Pendant plus d’un quart de siècle, Moscou et ses mandataires ont assuré leur influence dans les sociétés ouvertes grâce à la finance. Qu’il s’agisse de profiter simplement de la sécurité offerte par les marchés d’actifs et la propriété immobilière occidentaux ou de financer des galeries, des universités et des clubs de football, la Russie a acheté l’acceptation, l’influence et la proximité du pouvoir. Bon nombre de ces investissements sont secrets, mais certains sont plus flagrants, comme les dons ou les prêts aux partis politiques. Le Kremlin a également financé des troubles civils dans les anciennes républiques soviétiques et s’est engagé dans des activités antidémocratiques telles que des campagnes de désinformation. Plus récemment, ceux-ci ont cherché à saper l’efficacité des vaccins Covid fabriqués aux États-Unis et au Royaume-Uni.
Les pays occidentaux sont, dans l’ensemble, conscients des menaces de sécurité telles que le terrorisme, et prennent conscience des menaces posées par les campagnes de guerre de l’information soutenues par les États. Mais leur conscience du rôle joué par la finance est beaucoup moins développée, ce qui les rend vulnérables aux mesures financières actives.
Ces derniers mois, le Royaume-Uni a enfin commencé à combler les multiples failles qui ont permis à l’argent « sale » de circuler dans l’économie britannique. Le gouvernement s’est engagé à présenter une nouvelle législation qui renforcera encore les pouvoirs de lutte contre le financement illicite et de réduction de la criminalité économique.
Bien que la lutte contre les activités criminelles soit clairement la bienvenue, le blocage des produits du crime n’est qu’une partie du problème : il est beaucoup plus difficile d’identifier l’argent apparemment « propre » utilisé à des fins d’influence. De tels investissements et dons se situent généralement au-delà du domaine de l’application de la loi et ne sont pas sur le radar d’un secteur financier axé sur la lutte contre le blanchiment d’argent.
Whitehall est apparemment conscient de la menace : l’examen de la défense et de la sécurité de l’année dernière a souligné le danger des états hostiles[ing] la ligne entre la paix et la guerre » via la politique économique, les cyberattaques, la désinformation et les procurations. La plupart de ces activités impliquent généralement une dimension financière : identifier et contester ces transactions devrait être une fonction essentielle de l’équipe du MI5 pour lutter contre les menaces étatiques.

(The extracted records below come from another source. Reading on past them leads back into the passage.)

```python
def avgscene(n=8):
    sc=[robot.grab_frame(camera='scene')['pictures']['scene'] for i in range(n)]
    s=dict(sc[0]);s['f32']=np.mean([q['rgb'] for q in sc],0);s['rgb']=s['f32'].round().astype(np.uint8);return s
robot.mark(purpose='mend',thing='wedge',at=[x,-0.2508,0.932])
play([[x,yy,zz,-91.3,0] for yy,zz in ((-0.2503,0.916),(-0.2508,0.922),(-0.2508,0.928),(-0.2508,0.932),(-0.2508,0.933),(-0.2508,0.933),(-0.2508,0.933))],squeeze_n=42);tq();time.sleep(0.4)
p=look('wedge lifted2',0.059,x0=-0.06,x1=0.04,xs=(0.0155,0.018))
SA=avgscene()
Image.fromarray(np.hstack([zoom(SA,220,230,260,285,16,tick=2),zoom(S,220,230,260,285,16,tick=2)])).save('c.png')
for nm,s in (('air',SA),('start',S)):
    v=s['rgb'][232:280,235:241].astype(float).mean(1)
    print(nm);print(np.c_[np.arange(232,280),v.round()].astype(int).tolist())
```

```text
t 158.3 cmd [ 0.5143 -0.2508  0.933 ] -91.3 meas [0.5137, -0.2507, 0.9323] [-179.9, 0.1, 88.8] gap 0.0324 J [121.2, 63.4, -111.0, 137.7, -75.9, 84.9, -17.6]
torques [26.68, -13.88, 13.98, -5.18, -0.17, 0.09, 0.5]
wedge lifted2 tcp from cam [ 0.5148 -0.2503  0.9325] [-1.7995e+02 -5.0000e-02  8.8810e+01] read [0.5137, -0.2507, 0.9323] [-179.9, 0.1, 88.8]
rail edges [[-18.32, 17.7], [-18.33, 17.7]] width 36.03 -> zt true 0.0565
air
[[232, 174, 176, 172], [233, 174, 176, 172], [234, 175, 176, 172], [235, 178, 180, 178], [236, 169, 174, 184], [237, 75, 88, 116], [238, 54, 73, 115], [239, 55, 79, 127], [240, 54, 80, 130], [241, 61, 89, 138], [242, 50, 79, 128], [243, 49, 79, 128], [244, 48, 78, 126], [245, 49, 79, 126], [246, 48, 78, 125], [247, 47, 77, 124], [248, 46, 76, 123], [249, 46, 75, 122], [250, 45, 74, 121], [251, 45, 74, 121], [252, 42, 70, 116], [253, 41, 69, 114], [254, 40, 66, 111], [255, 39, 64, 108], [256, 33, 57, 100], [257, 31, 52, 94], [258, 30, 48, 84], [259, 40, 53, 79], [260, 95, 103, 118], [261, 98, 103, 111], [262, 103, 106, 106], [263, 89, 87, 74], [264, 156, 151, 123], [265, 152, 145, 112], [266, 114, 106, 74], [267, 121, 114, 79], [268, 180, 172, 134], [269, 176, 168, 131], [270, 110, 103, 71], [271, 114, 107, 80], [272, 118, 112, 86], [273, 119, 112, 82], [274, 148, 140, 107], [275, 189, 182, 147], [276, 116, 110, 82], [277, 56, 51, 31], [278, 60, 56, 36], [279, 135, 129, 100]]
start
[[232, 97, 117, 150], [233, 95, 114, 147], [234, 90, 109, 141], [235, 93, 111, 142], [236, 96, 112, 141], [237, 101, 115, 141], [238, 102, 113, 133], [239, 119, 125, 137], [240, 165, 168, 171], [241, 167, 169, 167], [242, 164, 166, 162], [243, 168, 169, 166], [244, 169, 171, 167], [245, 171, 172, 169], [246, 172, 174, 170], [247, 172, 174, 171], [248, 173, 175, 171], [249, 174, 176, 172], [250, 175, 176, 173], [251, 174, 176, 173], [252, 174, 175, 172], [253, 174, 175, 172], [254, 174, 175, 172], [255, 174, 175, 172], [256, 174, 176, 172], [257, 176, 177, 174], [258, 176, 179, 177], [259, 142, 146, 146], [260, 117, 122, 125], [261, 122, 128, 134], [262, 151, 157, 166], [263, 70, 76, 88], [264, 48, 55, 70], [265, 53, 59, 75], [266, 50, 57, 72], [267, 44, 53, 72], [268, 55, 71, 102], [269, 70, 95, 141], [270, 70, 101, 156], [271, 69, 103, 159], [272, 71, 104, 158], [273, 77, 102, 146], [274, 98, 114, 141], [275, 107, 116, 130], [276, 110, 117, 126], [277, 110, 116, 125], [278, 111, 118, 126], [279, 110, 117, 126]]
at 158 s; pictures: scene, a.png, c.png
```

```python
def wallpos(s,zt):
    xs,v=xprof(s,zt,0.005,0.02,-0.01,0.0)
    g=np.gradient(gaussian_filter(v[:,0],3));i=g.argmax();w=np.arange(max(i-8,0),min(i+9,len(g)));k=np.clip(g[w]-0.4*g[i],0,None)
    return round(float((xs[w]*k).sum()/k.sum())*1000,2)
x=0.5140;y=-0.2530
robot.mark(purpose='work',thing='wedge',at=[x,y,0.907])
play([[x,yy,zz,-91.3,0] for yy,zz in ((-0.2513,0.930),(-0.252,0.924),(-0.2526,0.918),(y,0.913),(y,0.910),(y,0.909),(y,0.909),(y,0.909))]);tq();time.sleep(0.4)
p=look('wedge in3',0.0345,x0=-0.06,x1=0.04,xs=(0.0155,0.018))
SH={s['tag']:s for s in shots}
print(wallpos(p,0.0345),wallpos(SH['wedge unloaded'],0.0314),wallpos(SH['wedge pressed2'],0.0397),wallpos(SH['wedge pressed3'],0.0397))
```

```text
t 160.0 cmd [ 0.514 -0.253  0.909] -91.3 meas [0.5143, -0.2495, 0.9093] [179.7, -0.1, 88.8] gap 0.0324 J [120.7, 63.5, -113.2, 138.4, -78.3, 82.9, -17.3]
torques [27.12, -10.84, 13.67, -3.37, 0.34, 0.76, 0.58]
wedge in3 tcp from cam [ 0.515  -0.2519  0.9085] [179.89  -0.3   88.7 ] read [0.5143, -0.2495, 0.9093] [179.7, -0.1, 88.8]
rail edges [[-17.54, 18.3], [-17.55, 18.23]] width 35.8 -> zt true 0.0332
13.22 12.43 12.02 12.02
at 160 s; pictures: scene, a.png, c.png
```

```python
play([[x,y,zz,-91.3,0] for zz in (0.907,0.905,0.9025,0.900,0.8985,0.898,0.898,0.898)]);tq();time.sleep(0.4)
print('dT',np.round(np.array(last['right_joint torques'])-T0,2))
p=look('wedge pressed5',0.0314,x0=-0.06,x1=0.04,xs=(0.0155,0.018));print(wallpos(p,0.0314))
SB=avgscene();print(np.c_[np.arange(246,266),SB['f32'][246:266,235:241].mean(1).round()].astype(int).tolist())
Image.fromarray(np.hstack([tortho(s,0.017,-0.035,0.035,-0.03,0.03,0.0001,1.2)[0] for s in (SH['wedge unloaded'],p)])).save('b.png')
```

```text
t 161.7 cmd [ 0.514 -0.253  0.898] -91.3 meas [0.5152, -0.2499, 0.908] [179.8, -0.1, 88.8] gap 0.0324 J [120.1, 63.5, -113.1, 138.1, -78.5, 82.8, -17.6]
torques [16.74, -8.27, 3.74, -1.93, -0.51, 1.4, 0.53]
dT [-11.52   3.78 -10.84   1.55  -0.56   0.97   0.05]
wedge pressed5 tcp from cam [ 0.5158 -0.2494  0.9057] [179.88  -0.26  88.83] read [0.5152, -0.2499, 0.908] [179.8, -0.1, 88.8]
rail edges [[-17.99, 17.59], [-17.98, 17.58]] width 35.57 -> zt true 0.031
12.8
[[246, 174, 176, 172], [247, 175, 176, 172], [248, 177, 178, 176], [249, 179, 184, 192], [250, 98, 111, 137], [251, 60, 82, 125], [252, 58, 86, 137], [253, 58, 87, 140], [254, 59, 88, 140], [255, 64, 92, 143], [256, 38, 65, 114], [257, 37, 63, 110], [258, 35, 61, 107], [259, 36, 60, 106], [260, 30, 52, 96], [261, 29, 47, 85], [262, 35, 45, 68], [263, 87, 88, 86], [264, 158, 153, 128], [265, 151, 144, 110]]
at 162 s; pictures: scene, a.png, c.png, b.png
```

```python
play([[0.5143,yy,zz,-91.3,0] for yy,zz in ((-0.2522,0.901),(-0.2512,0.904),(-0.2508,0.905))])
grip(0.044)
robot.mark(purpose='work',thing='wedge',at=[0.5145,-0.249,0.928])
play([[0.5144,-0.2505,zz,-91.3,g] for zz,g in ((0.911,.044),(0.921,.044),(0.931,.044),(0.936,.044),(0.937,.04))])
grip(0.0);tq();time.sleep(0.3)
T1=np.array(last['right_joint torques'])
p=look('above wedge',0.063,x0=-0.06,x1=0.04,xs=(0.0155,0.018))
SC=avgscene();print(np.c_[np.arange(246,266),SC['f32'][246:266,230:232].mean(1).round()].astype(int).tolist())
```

Cependant, certaines opportunités clés sont manquées. Les démocraties occidentales représentent une part importante de la finance mondiale : Londres et New York sont des centres financiers mondiaux, et l’alliance occidentale comprend neuf des 10 plus grandes économies mondiales. Mais alors que des pays comme la Chine exploitent leur puissance économique pour étendre leur influence, le Royaume-Uni – malgré son ambition commerciale post-Brexit vantée – a reculé. Son influence financière dans le monde s’est rétrécie à mesure que les banques britanniques ont réduit leurs activités mondiales, tandis que le gouvernement n’a pas réussi à articuler une stratégie géoéconomique. Cela va à l’encontre des ambitions des ministres de « planter à nouveau le drapeau britannique sur la scène mondiale ».
Alors que la guerre de la Russie en Ukraine approche de son sixième mois, les nations occidentales comptent toujours sur des mesures financières comme démonstration de force contre le Kremlin. Cette détermination doit maintenant être appliquée plus universellement par le Royaume-Uni et ses alliés à des fins de dissuasion, tout comme le font leurs adversaires.